Пример был неудачный. Получалось, что Елисееву тоже не мешало бы спихнуть в пропасть, чтобы не замусоривала человечество. Нина Георгиевна решила привести более современный пример.
— Между прочим, в Америке даже дети миллионеров во время летних каникул работают мойщиками, официантами, сами зарабатывают себе на хлеб. На Западе, между прочим, детей держат в ежовых рукавицах.
— А в Японии детям разрешают все! — обрадованно встрял умный Хонин. — И японцы, тем не менее, самый воспитанный народ в мире.
Хонин был не только умный, но и образованный и постоянно обнаруживал свои знания, однако не нравился девчонкам, потому что его лицо было покрыто юношескими вулканическими прыщами.
— Что ты предлагаешь? — спросила Нина Георгиевна.
— Я? — удивился Хонин. — А что я могу предложить?
— Если бы ты был на моем месте, то какой метод воспитания ты бы выбрал?
— Как в цирке. Современная дрессировка.
Все засмеялись, кроме Нины Георгиевны.
— Метод кнута и пряника? — спросила Нина Георгиевна.
— Это устарелый метод, — ответил Хонин. — Современная дрессировка предлагает метод наблюдения. За животным долго наблюдают, выявляют то, что ему нравится, а потом развивают и поощряют именно то, что ему нравится. Минимум насилия над личностью.
Нина Георгиевна посмотрела на часы. Наблюдать, выявлять и поощрять было некогда. На Дюкина и Елисееву ушло двадцать минут, а впереди ещё тридцать человек, и если тратить по десять минут на каждого, уйдёт триста минут, а значит, пять часов. Этих пяти часов у Нины Георгиевны не было. Ей ещё надо было забежать в магазин, купить продукты, потом поехать в больницу к своей маме, потом вернуться и взять из детского сада свою маленькую дочку. А вечером проверить тетради и сварить еду на завтра, потому что мама после операции и ей нельзя есть ничего позавчерашнего.
— Ну ладно, — сказала Нина Георгиевна. — Спарта, Япония, Америка, цирк… Чтобы к концу четверти все исправили двойки на тройки, тройки на четвёртки, а четвёрки на пятёрки. Иначе мне за вас попадёт!
Она собрала тетради и пошла из класса.
Все вскочили со своих мест, стали с грохотом выдвигать из парт свои портфели. А Светлана Кияшко подошла к Дюку и сказала:
— Я в прошлом году дала Ленке Мареевой пластинку, последний диск Аббы, а она мне до сих пор не отдаёт.
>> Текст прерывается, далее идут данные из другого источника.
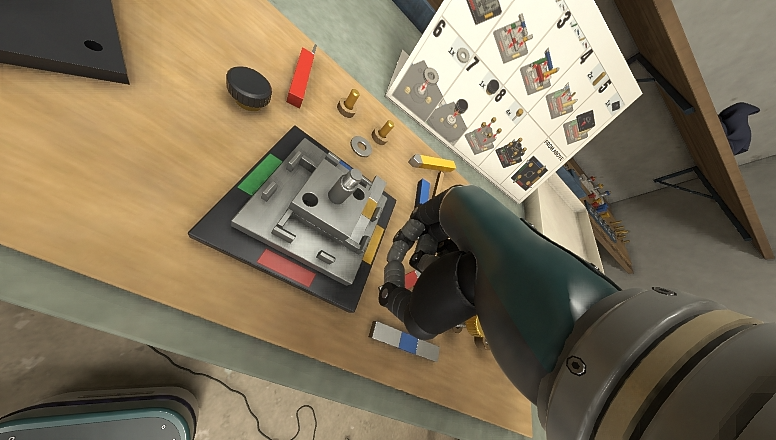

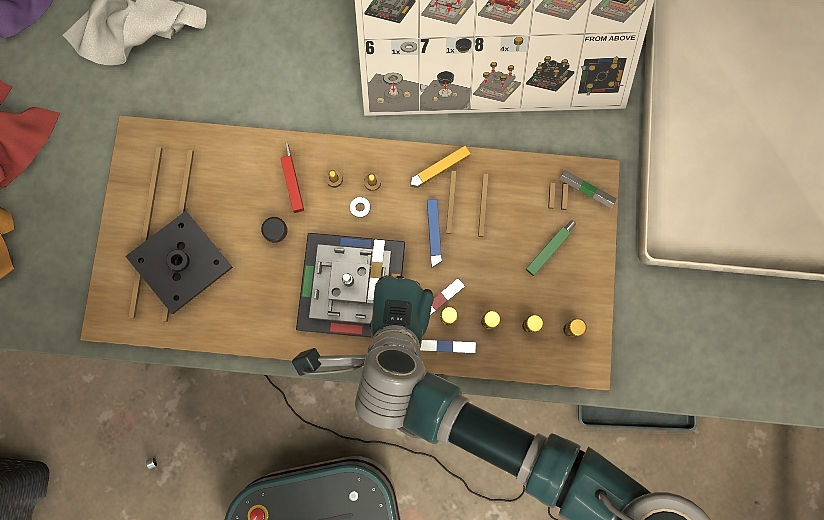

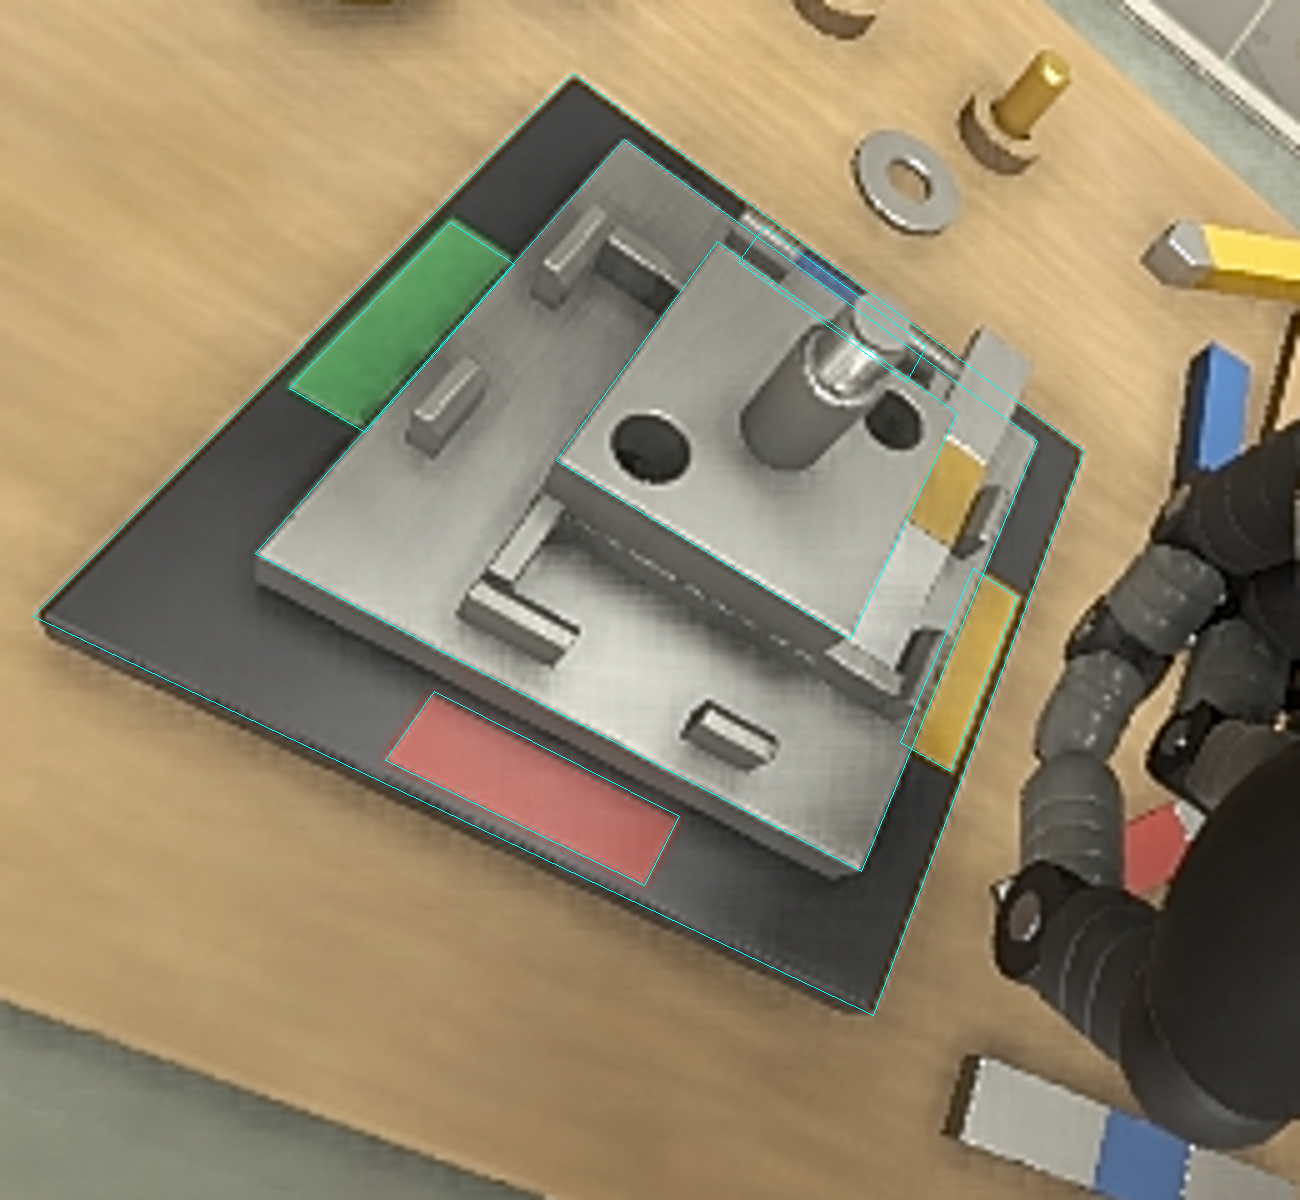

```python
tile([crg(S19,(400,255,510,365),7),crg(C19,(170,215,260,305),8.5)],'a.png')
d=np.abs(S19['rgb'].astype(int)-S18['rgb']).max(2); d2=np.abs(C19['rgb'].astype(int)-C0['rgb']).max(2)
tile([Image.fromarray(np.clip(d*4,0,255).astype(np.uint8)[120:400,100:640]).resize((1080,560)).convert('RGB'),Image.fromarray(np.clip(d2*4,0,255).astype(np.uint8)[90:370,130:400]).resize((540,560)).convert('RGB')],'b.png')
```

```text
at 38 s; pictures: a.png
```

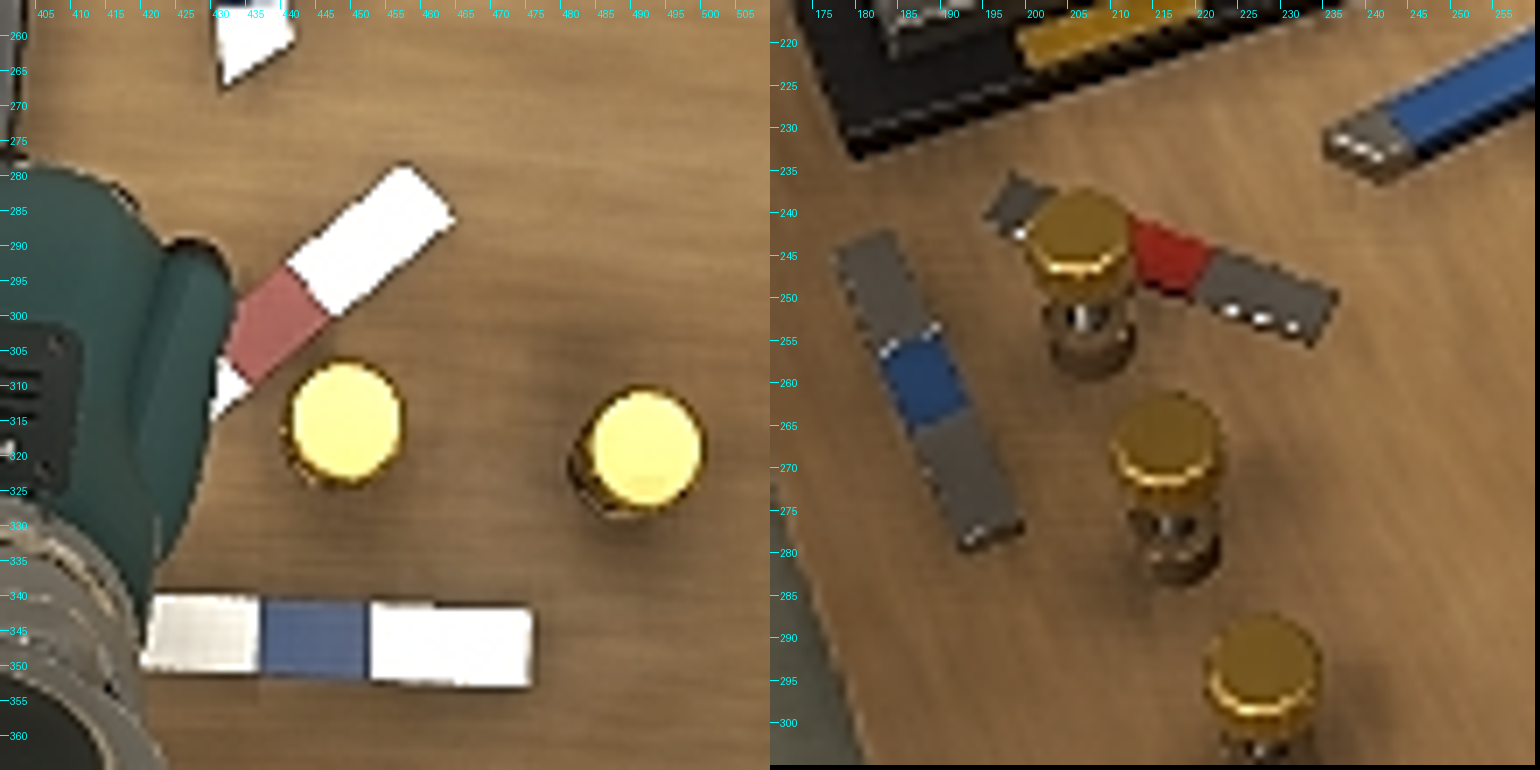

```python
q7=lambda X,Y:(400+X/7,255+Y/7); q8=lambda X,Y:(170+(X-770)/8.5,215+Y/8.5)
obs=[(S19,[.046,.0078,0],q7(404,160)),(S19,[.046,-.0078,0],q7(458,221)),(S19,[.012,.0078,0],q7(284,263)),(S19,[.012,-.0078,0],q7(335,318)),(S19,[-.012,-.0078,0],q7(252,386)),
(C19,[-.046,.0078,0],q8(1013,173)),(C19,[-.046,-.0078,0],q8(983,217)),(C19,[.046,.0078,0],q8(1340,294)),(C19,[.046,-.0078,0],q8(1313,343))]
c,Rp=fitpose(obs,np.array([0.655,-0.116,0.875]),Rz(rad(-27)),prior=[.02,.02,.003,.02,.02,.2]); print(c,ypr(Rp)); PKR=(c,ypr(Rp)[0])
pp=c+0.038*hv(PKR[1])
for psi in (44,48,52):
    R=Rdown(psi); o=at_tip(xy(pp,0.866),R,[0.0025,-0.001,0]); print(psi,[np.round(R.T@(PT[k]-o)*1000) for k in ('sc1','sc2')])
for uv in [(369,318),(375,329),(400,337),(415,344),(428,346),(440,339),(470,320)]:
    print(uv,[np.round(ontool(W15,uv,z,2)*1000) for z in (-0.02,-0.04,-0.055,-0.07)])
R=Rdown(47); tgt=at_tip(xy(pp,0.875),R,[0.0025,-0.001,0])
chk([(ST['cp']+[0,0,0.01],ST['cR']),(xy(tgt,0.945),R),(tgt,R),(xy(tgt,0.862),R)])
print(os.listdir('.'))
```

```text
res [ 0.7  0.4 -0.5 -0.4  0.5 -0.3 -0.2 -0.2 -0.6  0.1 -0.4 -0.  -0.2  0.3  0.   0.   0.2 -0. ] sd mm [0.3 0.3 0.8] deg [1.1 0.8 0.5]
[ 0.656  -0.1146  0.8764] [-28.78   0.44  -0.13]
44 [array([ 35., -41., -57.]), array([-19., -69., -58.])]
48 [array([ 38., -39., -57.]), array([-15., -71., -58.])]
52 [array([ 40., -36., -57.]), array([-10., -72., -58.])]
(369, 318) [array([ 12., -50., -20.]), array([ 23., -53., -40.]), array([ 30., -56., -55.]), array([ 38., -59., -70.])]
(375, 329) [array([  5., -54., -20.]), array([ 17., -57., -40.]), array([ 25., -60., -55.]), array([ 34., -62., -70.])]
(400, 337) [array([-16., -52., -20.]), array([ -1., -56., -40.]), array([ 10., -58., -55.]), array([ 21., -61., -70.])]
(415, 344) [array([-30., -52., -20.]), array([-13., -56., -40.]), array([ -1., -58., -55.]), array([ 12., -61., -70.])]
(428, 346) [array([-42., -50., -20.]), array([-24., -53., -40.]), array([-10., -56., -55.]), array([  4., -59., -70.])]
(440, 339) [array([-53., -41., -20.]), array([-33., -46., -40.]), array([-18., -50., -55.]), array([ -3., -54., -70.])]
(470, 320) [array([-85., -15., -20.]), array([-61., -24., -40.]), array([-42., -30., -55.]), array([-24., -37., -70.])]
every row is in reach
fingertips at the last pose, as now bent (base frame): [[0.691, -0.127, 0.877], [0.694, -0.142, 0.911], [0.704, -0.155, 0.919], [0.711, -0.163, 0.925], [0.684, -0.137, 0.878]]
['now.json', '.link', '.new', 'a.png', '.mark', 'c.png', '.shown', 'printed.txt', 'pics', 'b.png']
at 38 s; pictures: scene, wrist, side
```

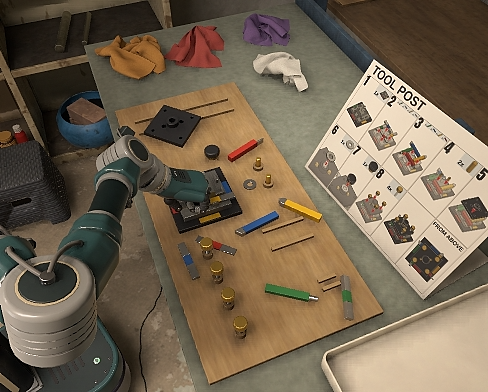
Мареева раньше училась в их классе, а потом перешла в другую школу, с математическим уклоном. Как выяснилось, никакого особенного уклона у Мареевой не оказалось, просто ездить стало дальше. Дюк был убеждён: если в человеке должно что-то выявиться, оно и так выявится. А если нет — никакая школа не поможет. Поэтому лучше сидеть на одном месте и ждать.
— Ну и что? — не понял Дюк.
— Давай сходим вместе, — предложила Кияшко. — Может быть, она отдаст?
— А я при чем? — удивился Дюк.
— Так ты же талисман.
— А-а… — вспомнил Дюк.
Он совсем забыл, что он талисман. Ему захотелось сказать: «Да я пошутил. Какой я, на фиг, талисман?» Но тогда Кияшко спросила бы: «А кто же ты?» И получилось бы — никто. Нуль. Пустое место. А кому хочется осознать себя пустым местом, тем более что это действительно очень может быть. Природа отдыхает. Если бы он бегал на дистанцию, как Булеев, или был умный, как Хонин. Или красивый, как Виталька Резников из десятого "Б". Если бы его что-то выделяло среди других — талант, ум, красота…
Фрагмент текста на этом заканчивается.